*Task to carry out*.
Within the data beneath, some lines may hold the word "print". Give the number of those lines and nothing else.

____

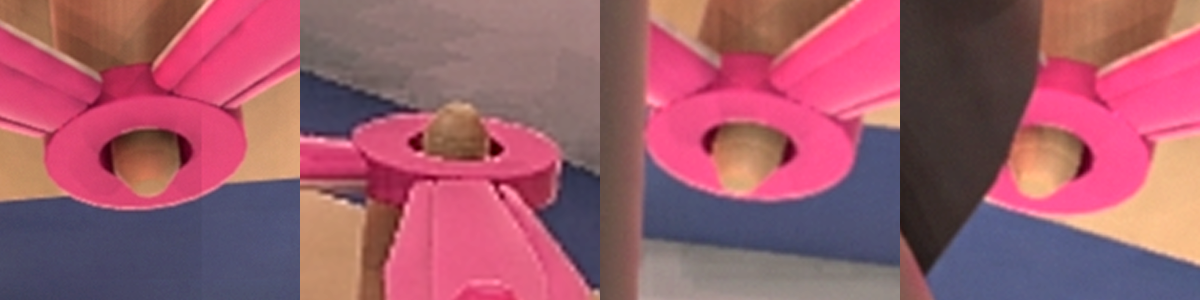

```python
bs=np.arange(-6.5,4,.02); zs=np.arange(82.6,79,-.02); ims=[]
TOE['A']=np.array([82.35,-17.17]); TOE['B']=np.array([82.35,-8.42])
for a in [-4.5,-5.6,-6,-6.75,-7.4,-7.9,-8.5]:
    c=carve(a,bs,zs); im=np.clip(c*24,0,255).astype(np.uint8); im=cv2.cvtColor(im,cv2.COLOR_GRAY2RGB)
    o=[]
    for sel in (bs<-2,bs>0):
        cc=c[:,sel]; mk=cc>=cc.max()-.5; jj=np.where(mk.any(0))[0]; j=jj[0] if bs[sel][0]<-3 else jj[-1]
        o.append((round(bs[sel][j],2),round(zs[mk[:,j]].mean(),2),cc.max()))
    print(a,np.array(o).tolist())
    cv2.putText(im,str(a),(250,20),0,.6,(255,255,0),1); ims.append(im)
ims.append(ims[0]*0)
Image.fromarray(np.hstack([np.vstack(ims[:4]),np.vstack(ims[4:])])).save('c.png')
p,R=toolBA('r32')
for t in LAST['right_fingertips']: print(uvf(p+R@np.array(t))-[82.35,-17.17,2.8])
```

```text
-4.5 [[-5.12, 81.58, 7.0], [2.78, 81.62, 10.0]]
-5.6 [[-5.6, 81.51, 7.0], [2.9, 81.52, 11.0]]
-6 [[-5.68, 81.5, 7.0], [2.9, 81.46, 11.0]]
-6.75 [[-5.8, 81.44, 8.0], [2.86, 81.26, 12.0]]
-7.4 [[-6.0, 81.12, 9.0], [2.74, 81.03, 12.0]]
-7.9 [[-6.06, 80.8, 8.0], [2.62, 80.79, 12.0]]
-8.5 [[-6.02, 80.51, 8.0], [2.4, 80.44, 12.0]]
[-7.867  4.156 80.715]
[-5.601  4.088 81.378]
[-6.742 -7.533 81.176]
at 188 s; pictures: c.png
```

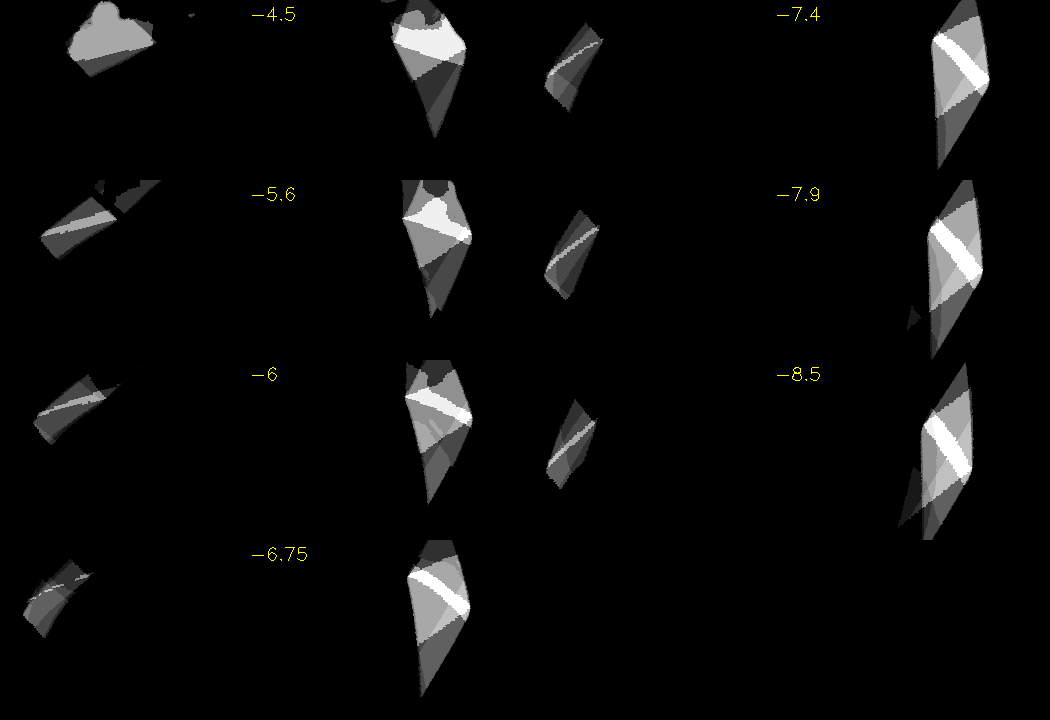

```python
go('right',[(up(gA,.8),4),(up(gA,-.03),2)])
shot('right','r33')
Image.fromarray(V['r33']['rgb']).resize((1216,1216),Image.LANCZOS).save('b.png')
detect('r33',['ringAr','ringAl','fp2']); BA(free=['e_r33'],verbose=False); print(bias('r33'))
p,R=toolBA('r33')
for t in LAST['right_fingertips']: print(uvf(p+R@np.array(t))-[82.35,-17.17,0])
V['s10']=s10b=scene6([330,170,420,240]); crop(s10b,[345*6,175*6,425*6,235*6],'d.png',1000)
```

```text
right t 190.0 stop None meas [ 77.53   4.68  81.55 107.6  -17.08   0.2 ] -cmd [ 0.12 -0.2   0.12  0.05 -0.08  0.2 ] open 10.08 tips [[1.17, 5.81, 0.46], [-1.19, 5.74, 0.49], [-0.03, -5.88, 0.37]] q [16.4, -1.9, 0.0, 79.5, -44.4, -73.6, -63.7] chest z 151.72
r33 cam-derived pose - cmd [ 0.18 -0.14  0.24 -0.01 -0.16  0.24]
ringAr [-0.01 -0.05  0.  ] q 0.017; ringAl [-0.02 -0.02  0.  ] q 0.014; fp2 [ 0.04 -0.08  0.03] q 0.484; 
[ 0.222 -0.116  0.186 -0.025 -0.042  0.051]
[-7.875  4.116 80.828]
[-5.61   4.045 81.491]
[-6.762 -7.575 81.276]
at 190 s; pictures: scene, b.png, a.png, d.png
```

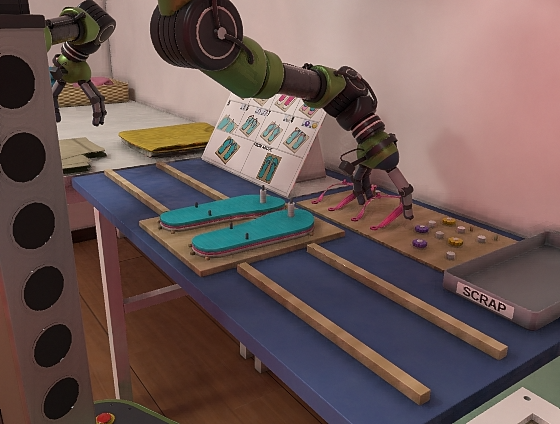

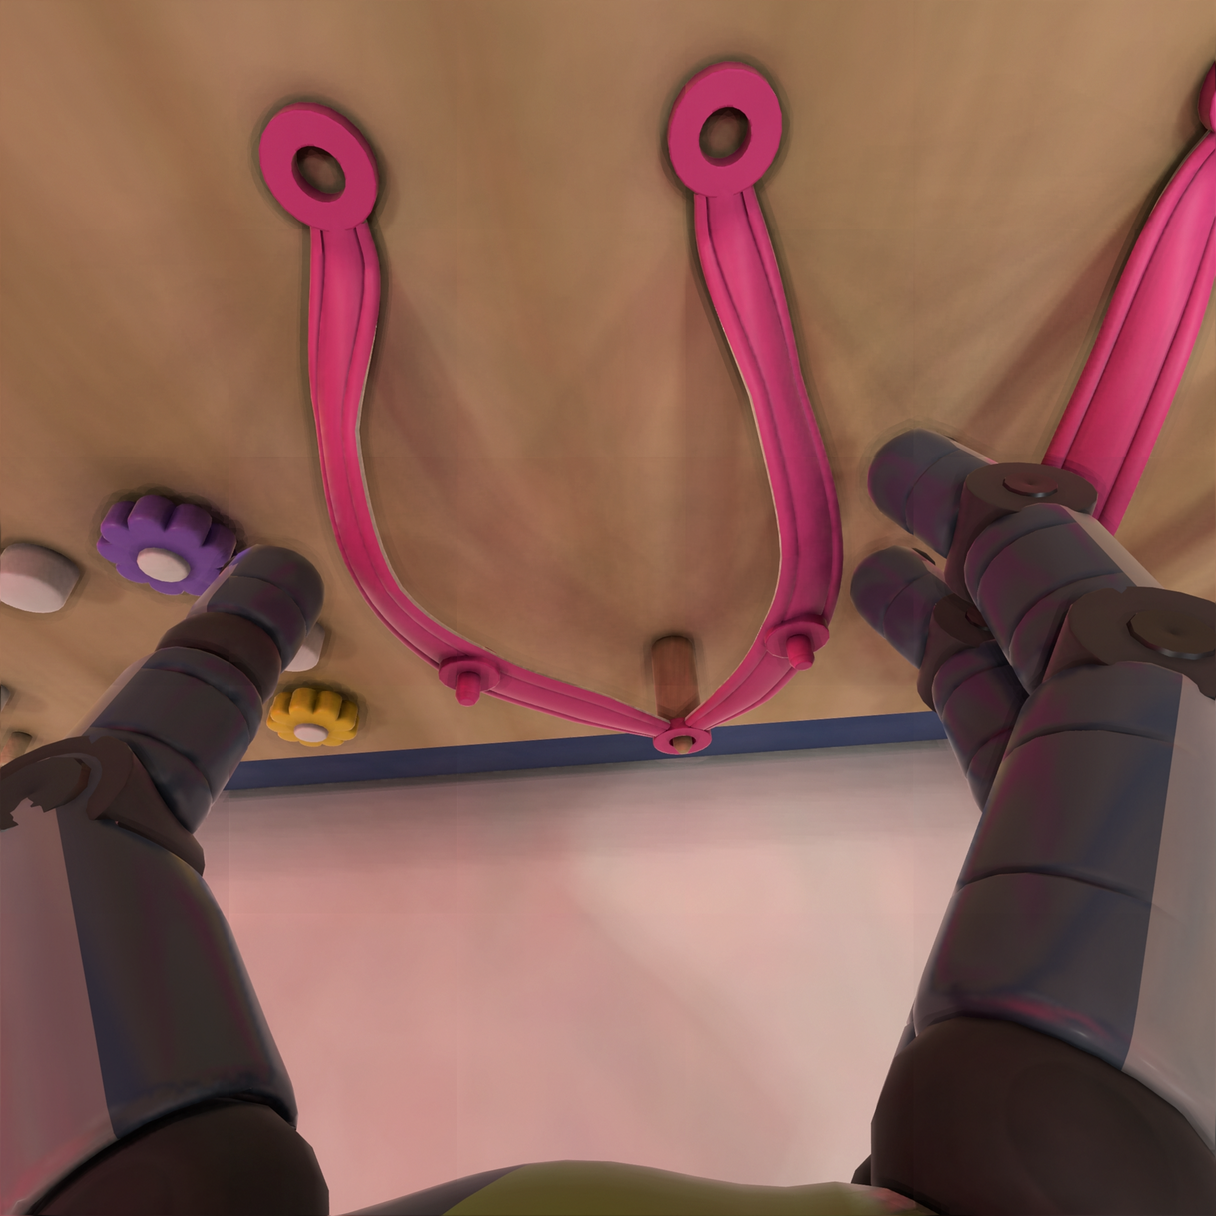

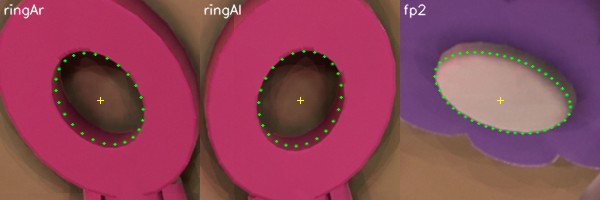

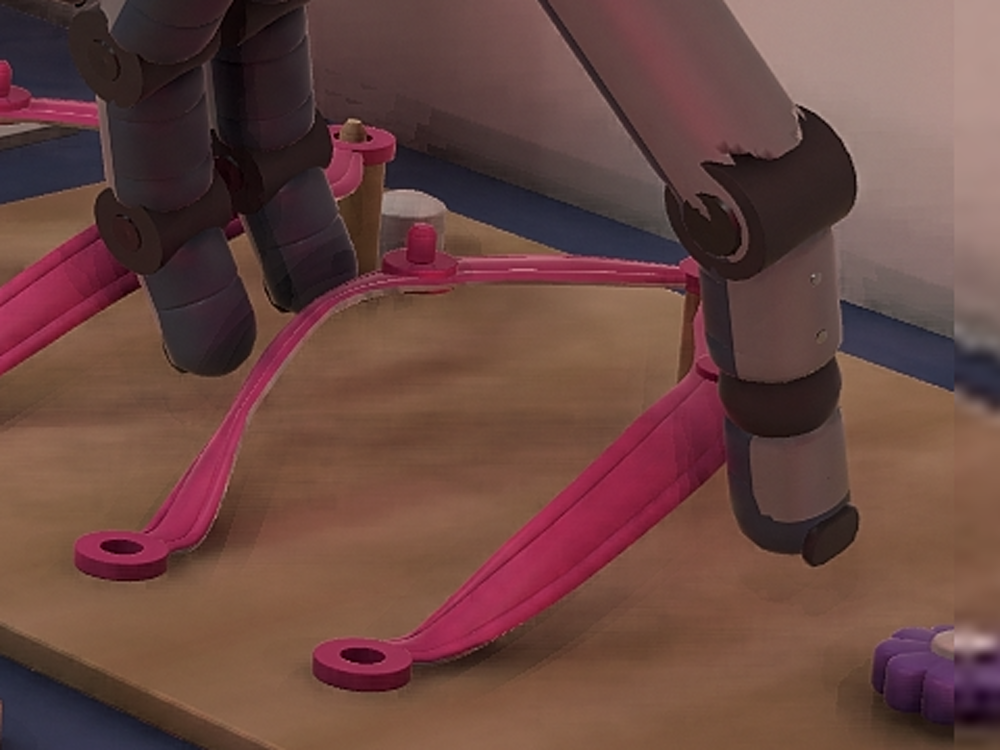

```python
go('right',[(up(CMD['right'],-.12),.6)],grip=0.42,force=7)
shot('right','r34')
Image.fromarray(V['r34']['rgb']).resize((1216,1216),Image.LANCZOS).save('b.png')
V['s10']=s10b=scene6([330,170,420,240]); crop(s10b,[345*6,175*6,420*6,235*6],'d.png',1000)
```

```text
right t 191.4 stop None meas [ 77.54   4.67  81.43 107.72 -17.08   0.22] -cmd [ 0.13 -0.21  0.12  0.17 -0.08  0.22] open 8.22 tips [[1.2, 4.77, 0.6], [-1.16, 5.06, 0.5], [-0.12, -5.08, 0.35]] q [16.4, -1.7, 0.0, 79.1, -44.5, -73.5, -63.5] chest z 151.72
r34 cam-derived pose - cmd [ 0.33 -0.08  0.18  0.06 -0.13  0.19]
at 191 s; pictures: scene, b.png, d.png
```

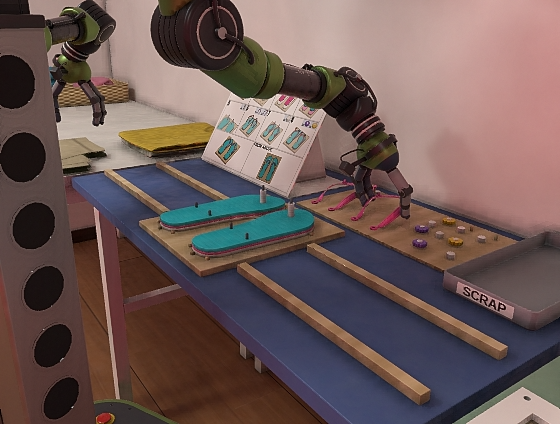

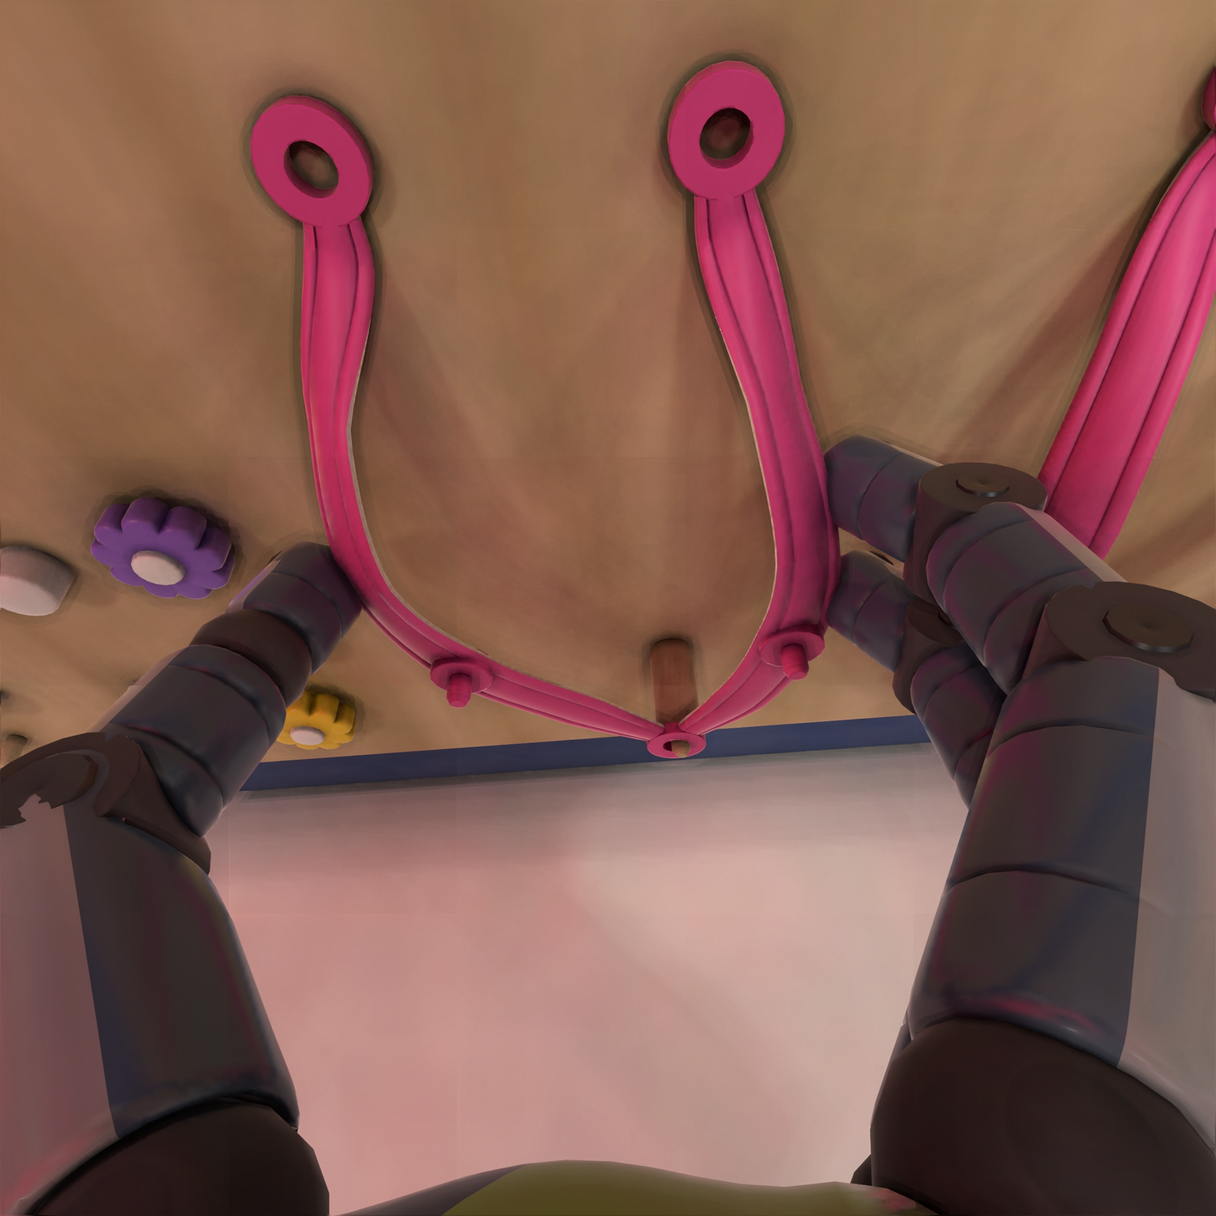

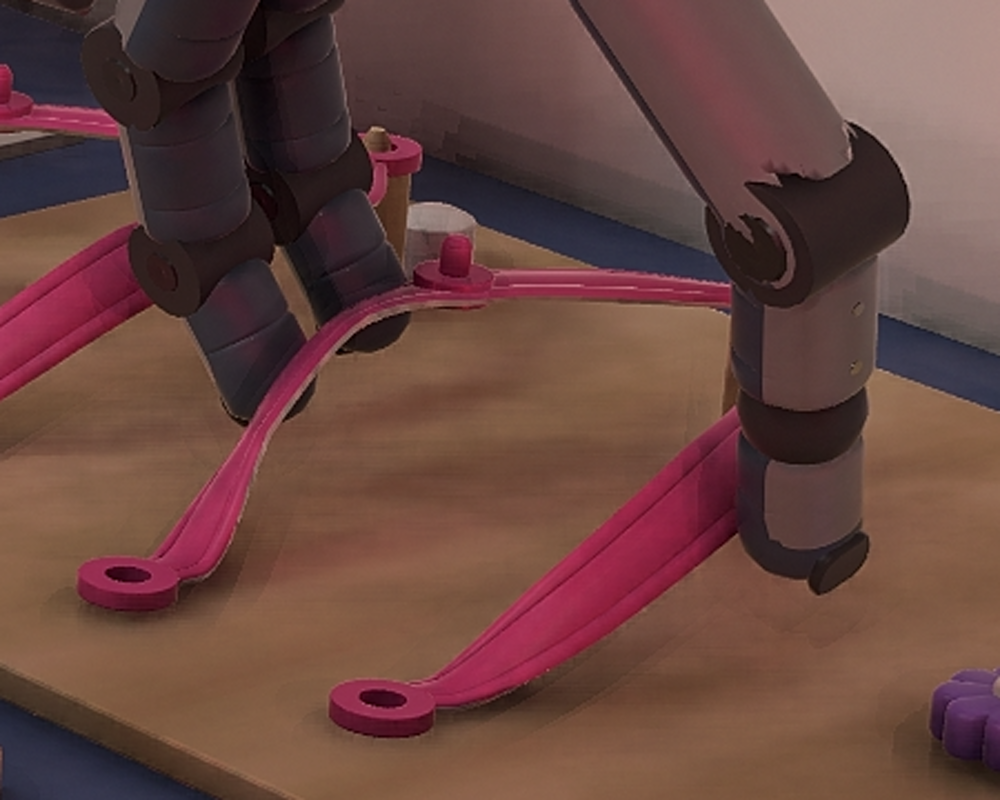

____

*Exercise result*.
4